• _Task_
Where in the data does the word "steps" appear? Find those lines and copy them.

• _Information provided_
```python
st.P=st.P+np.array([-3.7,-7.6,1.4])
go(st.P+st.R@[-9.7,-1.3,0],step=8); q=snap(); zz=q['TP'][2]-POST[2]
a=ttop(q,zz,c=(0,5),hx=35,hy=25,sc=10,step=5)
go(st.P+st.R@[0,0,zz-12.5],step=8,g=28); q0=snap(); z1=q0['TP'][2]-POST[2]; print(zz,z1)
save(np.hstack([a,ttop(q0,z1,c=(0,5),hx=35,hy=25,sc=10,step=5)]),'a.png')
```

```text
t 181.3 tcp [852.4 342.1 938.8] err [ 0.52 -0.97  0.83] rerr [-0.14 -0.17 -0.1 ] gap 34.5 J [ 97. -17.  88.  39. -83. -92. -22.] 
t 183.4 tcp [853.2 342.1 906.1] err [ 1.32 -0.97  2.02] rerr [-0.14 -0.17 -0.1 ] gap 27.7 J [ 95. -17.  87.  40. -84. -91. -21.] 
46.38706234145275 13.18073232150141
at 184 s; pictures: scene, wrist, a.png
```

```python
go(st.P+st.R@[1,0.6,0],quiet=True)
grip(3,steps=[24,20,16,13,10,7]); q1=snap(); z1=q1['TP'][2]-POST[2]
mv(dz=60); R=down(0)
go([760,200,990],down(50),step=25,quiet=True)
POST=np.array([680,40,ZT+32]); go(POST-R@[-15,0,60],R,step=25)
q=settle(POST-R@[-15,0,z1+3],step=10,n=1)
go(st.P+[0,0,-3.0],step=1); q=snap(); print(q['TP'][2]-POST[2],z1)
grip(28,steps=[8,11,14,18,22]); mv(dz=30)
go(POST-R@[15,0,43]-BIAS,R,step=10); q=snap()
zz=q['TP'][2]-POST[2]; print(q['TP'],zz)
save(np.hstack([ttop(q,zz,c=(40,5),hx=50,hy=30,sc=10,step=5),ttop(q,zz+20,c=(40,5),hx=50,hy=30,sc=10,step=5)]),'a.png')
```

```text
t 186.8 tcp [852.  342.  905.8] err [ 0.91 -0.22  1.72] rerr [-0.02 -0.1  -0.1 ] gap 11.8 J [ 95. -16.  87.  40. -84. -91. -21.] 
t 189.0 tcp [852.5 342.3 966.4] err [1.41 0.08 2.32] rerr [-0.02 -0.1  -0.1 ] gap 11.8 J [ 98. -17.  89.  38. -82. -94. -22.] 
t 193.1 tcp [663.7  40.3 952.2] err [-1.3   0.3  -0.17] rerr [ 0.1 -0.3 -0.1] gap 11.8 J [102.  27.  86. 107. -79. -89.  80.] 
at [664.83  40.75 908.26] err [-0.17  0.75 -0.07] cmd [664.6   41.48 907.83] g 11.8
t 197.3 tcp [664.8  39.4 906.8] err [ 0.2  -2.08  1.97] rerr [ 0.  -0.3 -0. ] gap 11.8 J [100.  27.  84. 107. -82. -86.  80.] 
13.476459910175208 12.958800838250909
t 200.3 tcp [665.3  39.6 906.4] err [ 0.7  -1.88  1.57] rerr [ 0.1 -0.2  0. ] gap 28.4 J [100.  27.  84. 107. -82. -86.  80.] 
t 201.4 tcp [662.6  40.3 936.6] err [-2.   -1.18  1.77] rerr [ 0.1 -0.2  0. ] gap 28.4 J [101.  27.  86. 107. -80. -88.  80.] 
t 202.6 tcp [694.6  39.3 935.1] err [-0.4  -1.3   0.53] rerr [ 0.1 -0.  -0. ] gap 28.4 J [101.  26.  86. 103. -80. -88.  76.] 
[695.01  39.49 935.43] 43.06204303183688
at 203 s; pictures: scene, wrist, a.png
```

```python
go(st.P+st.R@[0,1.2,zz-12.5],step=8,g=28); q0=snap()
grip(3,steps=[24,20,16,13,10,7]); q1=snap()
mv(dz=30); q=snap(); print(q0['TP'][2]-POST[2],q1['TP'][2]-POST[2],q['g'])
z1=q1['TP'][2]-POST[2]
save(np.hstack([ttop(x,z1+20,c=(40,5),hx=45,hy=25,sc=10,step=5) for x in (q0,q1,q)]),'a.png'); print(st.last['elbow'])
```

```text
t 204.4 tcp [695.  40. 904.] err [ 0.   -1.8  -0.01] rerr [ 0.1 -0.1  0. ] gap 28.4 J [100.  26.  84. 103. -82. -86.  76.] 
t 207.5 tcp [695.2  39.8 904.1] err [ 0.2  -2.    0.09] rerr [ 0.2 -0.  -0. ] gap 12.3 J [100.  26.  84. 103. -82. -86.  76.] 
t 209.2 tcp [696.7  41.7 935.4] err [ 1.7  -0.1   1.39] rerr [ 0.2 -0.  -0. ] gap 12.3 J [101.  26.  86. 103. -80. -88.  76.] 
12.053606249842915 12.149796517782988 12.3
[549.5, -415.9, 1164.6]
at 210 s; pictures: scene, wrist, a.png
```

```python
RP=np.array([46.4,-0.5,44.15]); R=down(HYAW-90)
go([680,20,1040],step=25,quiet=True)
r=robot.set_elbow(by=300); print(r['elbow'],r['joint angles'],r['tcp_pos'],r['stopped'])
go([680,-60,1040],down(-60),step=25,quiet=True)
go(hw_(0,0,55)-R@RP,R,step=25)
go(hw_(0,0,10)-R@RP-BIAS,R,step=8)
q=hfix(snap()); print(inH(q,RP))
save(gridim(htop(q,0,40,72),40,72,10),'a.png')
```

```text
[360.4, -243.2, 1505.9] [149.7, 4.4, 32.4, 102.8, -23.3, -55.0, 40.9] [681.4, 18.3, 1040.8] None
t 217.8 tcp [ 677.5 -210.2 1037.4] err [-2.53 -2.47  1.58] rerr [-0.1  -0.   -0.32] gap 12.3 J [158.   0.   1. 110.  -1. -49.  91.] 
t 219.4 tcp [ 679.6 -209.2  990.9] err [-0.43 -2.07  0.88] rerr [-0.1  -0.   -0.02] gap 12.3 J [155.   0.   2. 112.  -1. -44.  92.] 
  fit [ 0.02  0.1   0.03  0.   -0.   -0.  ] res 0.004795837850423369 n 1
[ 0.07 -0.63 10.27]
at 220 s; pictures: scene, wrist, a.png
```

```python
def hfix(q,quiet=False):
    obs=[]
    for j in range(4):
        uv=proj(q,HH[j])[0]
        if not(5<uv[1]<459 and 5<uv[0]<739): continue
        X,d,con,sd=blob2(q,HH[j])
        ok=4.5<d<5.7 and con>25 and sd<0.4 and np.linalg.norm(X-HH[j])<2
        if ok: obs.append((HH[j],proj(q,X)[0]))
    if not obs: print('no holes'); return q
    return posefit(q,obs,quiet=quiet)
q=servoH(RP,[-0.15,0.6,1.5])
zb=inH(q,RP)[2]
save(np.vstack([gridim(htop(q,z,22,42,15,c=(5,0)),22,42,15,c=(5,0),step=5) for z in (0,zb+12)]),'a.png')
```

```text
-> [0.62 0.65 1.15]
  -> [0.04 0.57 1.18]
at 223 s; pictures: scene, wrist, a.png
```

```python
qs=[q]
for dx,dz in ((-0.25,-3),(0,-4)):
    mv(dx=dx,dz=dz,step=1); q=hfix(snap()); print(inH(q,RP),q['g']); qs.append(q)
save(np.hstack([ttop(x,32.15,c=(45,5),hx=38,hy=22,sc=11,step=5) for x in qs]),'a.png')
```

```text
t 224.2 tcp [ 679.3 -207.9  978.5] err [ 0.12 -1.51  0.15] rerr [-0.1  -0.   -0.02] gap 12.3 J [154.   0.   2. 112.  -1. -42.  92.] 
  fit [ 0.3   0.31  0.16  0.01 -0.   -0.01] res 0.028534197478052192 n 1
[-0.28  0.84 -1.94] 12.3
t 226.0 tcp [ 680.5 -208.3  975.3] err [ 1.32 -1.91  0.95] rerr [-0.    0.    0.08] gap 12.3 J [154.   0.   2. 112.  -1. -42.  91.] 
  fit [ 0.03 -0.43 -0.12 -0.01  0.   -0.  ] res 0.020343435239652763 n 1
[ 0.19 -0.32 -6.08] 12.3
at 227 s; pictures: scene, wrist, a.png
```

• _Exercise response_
grip(3,steps=[24,20,16,13,10,7]); q1=snap(); z1=q1['TP'][2]-POST[2]
grip(28,steps=[8,11,14,18,22]); mv(dz=30)
grip(3,steps=[24,20,16,13,10,7]); q1=snap()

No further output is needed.